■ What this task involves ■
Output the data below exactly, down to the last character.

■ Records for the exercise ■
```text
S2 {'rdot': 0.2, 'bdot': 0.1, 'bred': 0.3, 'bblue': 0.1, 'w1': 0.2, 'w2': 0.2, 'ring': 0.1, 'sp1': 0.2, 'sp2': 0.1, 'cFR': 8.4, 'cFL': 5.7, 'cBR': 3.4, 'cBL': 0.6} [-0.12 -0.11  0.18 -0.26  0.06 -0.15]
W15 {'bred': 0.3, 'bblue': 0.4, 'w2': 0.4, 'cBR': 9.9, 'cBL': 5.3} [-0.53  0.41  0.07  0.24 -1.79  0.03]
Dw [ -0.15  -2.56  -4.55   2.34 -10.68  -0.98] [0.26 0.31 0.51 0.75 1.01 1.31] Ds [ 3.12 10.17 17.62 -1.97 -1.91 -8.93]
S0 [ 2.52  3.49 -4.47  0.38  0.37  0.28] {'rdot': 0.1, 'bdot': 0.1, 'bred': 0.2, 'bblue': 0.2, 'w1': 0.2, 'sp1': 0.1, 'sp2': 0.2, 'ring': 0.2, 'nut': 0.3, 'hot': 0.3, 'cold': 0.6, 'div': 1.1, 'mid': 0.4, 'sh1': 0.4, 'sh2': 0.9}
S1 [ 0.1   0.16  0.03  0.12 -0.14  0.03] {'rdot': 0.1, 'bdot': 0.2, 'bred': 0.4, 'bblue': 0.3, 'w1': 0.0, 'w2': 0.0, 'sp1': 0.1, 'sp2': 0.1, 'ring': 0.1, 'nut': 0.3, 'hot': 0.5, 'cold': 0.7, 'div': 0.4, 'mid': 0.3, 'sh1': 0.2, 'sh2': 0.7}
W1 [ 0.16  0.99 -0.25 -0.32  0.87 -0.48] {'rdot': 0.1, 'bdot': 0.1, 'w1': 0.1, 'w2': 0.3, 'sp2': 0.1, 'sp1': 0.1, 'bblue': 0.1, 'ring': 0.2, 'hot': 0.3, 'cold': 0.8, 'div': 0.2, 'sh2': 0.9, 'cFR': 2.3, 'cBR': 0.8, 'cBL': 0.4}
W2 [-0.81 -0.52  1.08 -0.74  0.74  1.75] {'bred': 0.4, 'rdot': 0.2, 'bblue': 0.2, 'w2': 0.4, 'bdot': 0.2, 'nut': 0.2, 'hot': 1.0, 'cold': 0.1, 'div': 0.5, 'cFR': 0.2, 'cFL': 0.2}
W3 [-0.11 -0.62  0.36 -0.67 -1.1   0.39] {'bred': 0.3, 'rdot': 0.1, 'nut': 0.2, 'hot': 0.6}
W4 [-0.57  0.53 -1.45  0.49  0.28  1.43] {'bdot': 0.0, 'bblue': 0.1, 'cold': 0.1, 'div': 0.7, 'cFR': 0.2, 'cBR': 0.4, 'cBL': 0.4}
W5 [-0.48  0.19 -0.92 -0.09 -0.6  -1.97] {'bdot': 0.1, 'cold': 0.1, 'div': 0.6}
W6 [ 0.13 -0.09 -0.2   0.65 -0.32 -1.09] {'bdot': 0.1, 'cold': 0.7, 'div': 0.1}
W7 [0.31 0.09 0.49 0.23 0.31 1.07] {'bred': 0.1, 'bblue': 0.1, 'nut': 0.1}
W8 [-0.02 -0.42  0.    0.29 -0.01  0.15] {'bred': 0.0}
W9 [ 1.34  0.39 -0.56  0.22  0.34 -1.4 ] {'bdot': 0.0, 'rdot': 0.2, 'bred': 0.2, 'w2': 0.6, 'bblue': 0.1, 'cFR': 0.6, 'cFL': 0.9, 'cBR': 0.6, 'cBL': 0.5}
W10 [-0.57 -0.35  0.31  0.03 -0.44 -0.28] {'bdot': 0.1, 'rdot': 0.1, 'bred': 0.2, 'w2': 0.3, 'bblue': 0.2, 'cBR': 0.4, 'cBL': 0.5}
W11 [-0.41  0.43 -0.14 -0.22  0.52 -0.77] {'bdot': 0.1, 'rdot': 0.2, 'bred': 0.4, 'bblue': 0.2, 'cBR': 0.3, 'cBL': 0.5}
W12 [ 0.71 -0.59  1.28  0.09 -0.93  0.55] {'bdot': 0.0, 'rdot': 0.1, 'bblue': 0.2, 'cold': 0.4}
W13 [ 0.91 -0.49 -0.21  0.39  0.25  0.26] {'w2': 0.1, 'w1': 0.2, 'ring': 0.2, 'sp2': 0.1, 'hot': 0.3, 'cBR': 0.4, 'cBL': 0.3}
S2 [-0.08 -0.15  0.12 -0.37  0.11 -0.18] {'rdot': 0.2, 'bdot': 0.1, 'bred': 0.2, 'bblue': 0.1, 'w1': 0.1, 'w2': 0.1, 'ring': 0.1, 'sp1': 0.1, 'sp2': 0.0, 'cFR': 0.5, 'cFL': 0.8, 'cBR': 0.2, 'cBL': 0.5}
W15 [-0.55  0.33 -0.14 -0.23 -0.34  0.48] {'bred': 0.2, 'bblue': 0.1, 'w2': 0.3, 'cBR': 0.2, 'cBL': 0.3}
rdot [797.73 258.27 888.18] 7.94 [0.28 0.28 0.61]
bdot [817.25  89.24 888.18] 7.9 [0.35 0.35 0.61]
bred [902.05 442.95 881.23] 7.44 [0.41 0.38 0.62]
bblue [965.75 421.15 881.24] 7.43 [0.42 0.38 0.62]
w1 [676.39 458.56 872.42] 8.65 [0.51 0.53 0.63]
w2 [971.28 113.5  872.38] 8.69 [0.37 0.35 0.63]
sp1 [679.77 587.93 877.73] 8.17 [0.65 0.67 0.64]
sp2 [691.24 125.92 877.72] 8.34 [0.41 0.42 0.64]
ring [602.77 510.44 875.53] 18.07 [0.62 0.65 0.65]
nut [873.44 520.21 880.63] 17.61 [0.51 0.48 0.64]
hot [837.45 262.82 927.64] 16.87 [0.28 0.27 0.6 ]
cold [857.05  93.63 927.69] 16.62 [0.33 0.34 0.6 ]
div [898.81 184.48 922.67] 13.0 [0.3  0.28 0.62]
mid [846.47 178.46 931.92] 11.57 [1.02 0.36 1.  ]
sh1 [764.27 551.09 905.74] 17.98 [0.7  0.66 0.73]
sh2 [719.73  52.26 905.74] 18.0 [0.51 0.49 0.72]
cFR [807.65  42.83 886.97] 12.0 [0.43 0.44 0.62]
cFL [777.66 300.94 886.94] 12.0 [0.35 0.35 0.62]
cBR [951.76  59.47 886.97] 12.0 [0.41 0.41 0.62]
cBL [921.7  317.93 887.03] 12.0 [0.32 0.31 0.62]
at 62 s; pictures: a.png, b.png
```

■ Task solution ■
```text
S2 {'rdot': 0.2, 'bdot': 0.1, 'bred': 0.3, 'bblue': 0.1, 'w1': 0.2, 'w2': 0.2, 'ring': 0.1, 'sp1': 0.2, 'sp2': 0.1, 'cFR': 8.4, 'cFL': 5.7, 'cBR': 3.4, 'cBL': 0.6} [-0.12 -0.11  0.18 -0.26  0.06 -0.15]
W15 {'bred': 0.3, 'bblue': 0.4, 'w2': 0.4, 'cBR': 9.9, 'cBL': 5.3} [-0.53  0.41  0.07  0.24 -1.79  0.03]
Dw [ -0.15  -2.56  -4.55   2.34 -10.68  -0.98] [0.26 0.31 0.51 0.75 1.01 1.31] Ds [ 3.12 10.17 17.62 -1.97 -1.91 -8.93]
S0 [ 2.52  3.49 -4.47  0.38  0.37  0.28] {'rdot': 0.1, 'bdot': 0.1, 'bred': 0.2, 'bblue': 0.2, 'w1': 0.2, 'sp1': 0.1, 'sp2': 0.2, 'ring': 0.2, 'nut': 0.3, 'hot': 0.3, 'cold': 0.6, 'div': 1.1, 'mid': 0.4, 'sh1': 0.4, 'sh2': 0.9}
S1 [ 0.1   0.16  0.03  0.12 -0.14  0.03] {'rdot': 0.1, 'bdot': 0.2, 'bred': 0.4, 'bblue': 0.3, 'w1': 0.0, 'w2': 0.0, 'sp1': 0.1, 'sp2': 0.1, 'ring': 0.1, 'nut': 0.3, 'hot': 0.5, 'cold': 0.7, 'div': 0.4, 'mid': 0.3, 'sh1': 0.2, 'sh2': 0.7}
W1 [ 0.16  0.99 -0.25 -0.32  0.87 -0.48] {'rdot': 0.1, 'bdot': 0.1, 'w1': 0.1, 'w2': 0.3, 'sp2': 0.1, 'sp1': 0.1, 'bblue': 0.1, 'ring': 0.2, 'hot': 0.3, 'cold': 0.8, 'div': 0.2, 'sh2': 0.9, 'cFR': 2.3, 'cBR': 0.8, 'cBL': 0.4}
W2 [-0.81 -0.52  1.08 -0.74  0.74  1.75] {'bred': 0.4, 'rdot': 0.2, 'bblue': 0.2, 'w2': 0.4, 'bdot': 0.2, 'nut': 0.2, 'hot': 1.0, 'cold': 0.1, 'div': 0.5, 'cFR': 0.2, 'cFL': 0.2}
W3 [-0.11 -0.62  0.36 -0.67 -1.1   0.39] {'bred': 0.3, 'rdot': 0.1, 'nut': 0.2, 'hot': 0.6}
W4 [-0.57  0.53 -1.45  0.49  0.28  1.43] {'bdot': 0.0, 'bblue': 0.1, 'cold': 0.1, 'div': 0.7, 'cFR': 0.2, 'cBR': 0.4, 'cBL': 0.4}
W5 [-0.48  0.19 -0.92 -0.09 -0.6  -1.97] {'bdot': 0.1, 'cold': 0.1, 'div': 0.6}
W6 [ 0.13 -0.09 -0.2   0.65 -0.32 -1.09] {'bdot': 0.1, 'cold': 0.7, 'div': 0.1}
W7 [0.31 0.09 0.49 0.23 0.31 1.07] {'bred': 0.1, 'bblue': 0.1, 'nut': 0.1}
W8 [-0.02 -0.42  0.    0.29 -0.01  0.15] {'bred': 0.0}
W9 [ 1.34  0.39 -0.56  0.22  0.34 -1.4 ] {'bdot': 0.0, 'rdot': 0.2, 'bred': 0.2, 'w2': 0.6, 'bblue': 0.1, 'cFR': 0.6, 'cFL': 0.9, 'cBR': 0.6, 'cBL': 0.5}
W10 [-0.57 -0.35  0.31  0.03 -0.44 -0.28] {'bdot': 0.1, 'rdot': 0.1, 'bred': 0.2, 'w2': 0.3, 'bblue': 0.2, 'cBR': 0.4, 'cBL': 0.5}
W11 [-0.41  0.43 -0.14 -0.22  0.52 -0.77] {'bdot': 0.1, 'rdot': 0.2, 'bred': 0.4, 'bblue': 0.2, 'cBR': 0.3, 'cBL': 0.5}
W12 [ 0.71 -0.59  1.28  0.09 -0.93  0.55] {'bdot': 0.0, 'rdot': 0.1, 'bblue': 0.2, 'cold': 0.4}
W13 [ 0.91 -0.49 -0.21  0.39  0.25  0.26] {'w2': 0.1, 'w1': 0.2, 'ring': 0.2, 'sp2': 0.1, 'hot': 0.3, 'cBR': 0.4, 'cBL': 0.3}
S2 [-0.08 -0.15  0.12 -0.37  0.11 -0.18] {'rdot': 0.2, 'bdot': 0.1, 'bred': 0.2, 'bblue': 0.1, 'w1': 0.1, 'w2': 0.1, 'ring': 0.1, 'sp1': 0.1, 'sp2': 0.0, 'cFR': 0.5, 'cFL': 0.8, 'cBR': 0.2, 'cBL': 0.5}
W15 [-0.55  0.33 -0.14 -0.23 -0.34  0.48] {'bred': 0.2, 'bblue': 0.1, 'w2': 0.3, 'cBR': 0.2, 'cBL': 0.3}
rdot [797.73 258.27 888.18] 7.94 [0.28 0.28 0.61]
bdot [817.25  89.24 888.18] 7.9 [0.35 0.35 0.61]
bred [902.05 442.95 881.23] 7.44 [0.41 0.38 0.62]
bblue [965.75 421.15 881.24] 7.43 [0.42 0.38 0.62]
w1 [676.39 458.56 872.42] 8.65 [0.51 0.53 0.63]
w2 [971.28 113.5  872.38] 8.69 [0.37 0.35 0.63]
sp1 [679.77 587.93 877.73] 8.17 [0.65 0.67 0.64]
sp2 [691.24 125.92 877.72] 8.34 [0.41 0.42 0.64]
ring [602.77 510.44 875.53] 18.07 [0.62 0.65 0.65]
nut [873.44 520.21 880.63] 17.61 [0.51 0.48 0.64]
hot [837.45 262.82 927.64] 16.87 [0.28 0.27 0.6 ]
cold [857.05  93.63 927.69] 16.62 [0.33 0.34 0.6 ]
div [898.81 184.48 922.67] 13.0 [0.3  0.28 0.62]
mid [846.47 178.46 931.92] 11.57 [1.02 0.36 1.  ]
sh1 [764.27 551.09 905.74] 17.98 [0.7  0.66 0.73]
sh2 [719.73  52.26 905.74] 18.0 [0.51 0.49 0.72]
cFR [807.65  42.83 886.97] 12.0 [0.43 0.44 0.62]
cFL [777.66 300.94 886.94] 12.0 [0.35 0.35 0.62]
cBR [951.76  59.47 886.97] 12.0 [0.41 0.41 0.62]
cBL [921.7  317.93 887.03] 12.0 [0.32 0.31 0.62]
at 62 s; pictures: a.png, b.png
```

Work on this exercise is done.